The January 2016 Rights Offering closed on February 17, 2016. The Company issued a total of 20,138,888 shares of common stock for aggregate gross proceeds of approximately $290.0 million. This includes 176,086 shares issued to holders upon exercise of their basic subscription and over-subscription rights and 13,136,817 shares issued to Kien Huat upon exercise of its basic subscription rights. Kien Huat also acquired the remaining 6,825,985 shares not sold in the January 2016 Rights Offering pursuant to the January 2016 Standby Purchase Agreement. The net proceeds of the January 2016 Rights Offering were approximately $286.0 million following the deduction of expenses. After giving effect to the January 2016 Rights Offering (including the standby purchase pursuant to the January 2016 Standby Purchase Agreement) and the Conversion, Kien Huat owns approximately 88.4% of the outstanding shares of the Company’s common stock.
Series B Preferred Stock and Dividends
The Company’s Series B Preferred Stock has voting rights of 0.054 votes per share and each share is convertible into 0.054 shares of its common stock. It has a liquidation value of $29 per share and is entitled to annual cumulative dividends of $2.90 per share payable quarterly in cash. The Company has the right to pay the dividends on an annual basis by issuing shares of its common stock at the rate of $3.77 per share. The value of shares of common stock issued as payment is based upon the average closing price for the shares of common stock for the 20 trading days preceding January 30 of the year following that for which the dividends are due. At September 30, 2016 and December 31, 2015, there were 44,258 shares of Series B Preferred Stock outstanding.
The Board authorized the cash payment of the Series B Preferred Stock quarterly dividends for calendar year 2016. Payments in the amount of $32,087 were made on April 1, 2016, July 1, 2016 and October 3, 2016.
On March 2, 2016, the Board authorized the cash payment of dividends due for the year ended December 31, 2015 on the Series B Preferred Stock in the amount of approximately $167,000. At December 31, 2015, the Company had undeclared cash dividends on the Series B Preferred Stock of approximately $167,000 and payment was made the same day.
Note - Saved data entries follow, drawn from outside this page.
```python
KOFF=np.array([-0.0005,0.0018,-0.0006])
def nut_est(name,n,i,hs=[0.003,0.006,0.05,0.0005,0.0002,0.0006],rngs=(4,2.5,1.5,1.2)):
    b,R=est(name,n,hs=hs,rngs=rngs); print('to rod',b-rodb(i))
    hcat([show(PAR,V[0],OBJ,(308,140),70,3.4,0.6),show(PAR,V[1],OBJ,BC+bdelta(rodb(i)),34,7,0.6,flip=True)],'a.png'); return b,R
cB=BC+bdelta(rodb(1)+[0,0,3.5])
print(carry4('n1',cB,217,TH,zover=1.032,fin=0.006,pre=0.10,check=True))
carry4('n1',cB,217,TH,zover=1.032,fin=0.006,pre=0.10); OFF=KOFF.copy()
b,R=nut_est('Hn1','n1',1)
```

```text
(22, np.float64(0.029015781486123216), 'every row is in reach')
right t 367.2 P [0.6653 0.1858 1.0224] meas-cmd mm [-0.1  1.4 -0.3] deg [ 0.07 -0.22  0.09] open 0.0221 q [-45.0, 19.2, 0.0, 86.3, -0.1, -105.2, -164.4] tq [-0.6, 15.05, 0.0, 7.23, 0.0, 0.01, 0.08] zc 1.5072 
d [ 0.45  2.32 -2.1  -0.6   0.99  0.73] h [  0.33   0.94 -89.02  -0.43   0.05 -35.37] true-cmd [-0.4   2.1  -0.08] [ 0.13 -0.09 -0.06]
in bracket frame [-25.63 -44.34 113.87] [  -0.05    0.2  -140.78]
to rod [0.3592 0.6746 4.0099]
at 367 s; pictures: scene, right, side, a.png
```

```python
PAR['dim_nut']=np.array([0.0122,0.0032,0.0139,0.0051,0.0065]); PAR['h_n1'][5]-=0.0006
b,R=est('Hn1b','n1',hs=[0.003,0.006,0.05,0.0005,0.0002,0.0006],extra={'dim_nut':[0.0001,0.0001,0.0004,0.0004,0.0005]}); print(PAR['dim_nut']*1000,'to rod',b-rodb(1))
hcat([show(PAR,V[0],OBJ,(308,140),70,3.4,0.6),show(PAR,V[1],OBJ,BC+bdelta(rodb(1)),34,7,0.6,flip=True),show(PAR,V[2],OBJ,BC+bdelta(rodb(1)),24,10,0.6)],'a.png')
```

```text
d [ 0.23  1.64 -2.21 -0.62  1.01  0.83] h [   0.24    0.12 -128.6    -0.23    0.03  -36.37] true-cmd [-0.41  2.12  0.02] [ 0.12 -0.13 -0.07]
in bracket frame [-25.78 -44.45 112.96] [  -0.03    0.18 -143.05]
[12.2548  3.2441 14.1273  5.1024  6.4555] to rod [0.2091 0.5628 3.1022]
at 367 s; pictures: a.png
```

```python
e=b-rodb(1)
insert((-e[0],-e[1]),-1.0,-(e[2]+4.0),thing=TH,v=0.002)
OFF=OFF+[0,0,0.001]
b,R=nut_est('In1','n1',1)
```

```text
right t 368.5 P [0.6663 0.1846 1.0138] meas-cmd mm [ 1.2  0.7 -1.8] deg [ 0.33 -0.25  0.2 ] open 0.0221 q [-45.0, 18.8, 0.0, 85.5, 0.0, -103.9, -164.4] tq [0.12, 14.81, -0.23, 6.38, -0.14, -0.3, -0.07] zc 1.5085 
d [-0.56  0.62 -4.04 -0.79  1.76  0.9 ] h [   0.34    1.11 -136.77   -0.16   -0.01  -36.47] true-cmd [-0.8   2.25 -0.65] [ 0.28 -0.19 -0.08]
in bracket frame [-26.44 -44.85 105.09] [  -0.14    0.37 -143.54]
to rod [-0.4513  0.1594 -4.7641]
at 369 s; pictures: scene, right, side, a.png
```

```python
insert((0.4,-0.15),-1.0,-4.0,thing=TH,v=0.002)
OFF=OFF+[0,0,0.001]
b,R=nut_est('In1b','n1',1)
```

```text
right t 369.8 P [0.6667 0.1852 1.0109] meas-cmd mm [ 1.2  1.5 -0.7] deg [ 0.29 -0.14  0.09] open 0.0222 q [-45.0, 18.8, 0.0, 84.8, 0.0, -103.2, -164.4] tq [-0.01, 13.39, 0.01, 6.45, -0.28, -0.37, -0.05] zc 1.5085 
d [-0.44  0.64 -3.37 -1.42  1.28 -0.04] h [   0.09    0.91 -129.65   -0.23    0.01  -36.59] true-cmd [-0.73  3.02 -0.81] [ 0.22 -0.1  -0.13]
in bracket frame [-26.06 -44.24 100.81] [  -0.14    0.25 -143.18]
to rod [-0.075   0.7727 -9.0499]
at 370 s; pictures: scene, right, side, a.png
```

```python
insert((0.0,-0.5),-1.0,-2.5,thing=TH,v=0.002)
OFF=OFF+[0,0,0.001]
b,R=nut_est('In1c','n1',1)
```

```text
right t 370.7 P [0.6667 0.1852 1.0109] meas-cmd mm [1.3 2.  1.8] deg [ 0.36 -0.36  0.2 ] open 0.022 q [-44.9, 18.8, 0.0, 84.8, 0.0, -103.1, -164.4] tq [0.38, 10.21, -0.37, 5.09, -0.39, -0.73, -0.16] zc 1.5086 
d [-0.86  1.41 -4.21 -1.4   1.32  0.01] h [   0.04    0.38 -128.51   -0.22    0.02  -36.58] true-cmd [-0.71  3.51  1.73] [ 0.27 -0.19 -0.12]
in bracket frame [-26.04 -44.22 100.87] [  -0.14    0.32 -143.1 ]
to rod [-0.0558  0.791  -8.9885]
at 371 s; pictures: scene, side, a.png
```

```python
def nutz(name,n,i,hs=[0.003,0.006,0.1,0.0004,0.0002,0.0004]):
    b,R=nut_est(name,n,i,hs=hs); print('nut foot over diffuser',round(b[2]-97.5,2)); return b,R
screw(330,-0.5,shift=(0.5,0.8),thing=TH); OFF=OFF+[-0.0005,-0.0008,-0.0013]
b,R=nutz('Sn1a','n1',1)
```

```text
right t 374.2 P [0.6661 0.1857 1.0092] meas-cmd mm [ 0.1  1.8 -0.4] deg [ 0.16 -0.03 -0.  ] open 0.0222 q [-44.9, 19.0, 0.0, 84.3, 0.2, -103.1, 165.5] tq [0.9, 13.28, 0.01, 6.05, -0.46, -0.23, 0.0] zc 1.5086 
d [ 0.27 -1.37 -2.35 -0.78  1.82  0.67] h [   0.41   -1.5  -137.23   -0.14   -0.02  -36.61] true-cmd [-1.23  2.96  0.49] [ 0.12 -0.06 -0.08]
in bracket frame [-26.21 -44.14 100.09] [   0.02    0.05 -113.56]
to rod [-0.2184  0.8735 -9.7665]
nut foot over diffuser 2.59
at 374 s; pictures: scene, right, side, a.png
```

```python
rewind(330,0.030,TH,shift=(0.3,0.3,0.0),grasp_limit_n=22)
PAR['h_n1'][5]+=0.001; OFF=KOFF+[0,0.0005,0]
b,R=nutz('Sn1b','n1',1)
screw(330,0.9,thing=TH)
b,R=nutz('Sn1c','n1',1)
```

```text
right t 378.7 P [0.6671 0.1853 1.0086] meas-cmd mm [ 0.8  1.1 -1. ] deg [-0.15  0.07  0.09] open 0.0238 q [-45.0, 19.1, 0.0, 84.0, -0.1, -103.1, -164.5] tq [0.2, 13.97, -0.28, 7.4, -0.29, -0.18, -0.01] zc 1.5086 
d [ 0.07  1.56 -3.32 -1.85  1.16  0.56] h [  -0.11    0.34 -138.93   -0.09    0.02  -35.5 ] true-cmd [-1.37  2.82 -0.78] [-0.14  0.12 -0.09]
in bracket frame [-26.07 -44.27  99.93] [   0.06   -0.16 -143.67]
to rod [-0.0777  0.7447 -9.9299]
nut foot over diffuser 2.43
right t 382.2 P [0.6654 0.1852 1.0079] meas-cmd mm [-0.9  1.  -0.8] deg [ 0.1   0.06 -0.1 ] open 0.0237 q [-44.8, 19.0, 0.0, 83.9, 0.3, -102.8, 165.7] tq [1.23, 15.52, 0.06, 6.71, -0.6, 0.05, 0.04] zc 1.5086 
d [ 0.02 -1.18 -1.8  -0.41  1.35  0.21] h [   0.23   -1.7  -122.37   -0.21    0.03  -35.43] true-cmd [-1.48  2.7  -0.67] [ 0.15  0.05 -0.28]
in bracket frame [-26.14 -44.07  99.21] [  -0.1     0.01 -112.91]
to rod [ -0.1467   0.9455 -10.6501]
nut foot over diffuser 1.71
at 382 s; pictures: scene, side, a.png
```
The cash dividend was calculated as if it were a dividend issued in shares of common stock, which in accordance with the terms of the Series B Preferred stock, means the amount of the cash payment is the annual cash dividend value (if it had been paid quarterly) multiplied by 1.3.
On February 9, 2015, the Board authorized the issuance of 5,102 shares of common stock in payment of dividends due for the year ended December 31, 2014 on the Series B Preferred Stock. The recorded value of these shares was approximately $159,000. At December 31, 2014, the Company had undeclared dividends on the Series B Preferred Stock of approximately $159,000.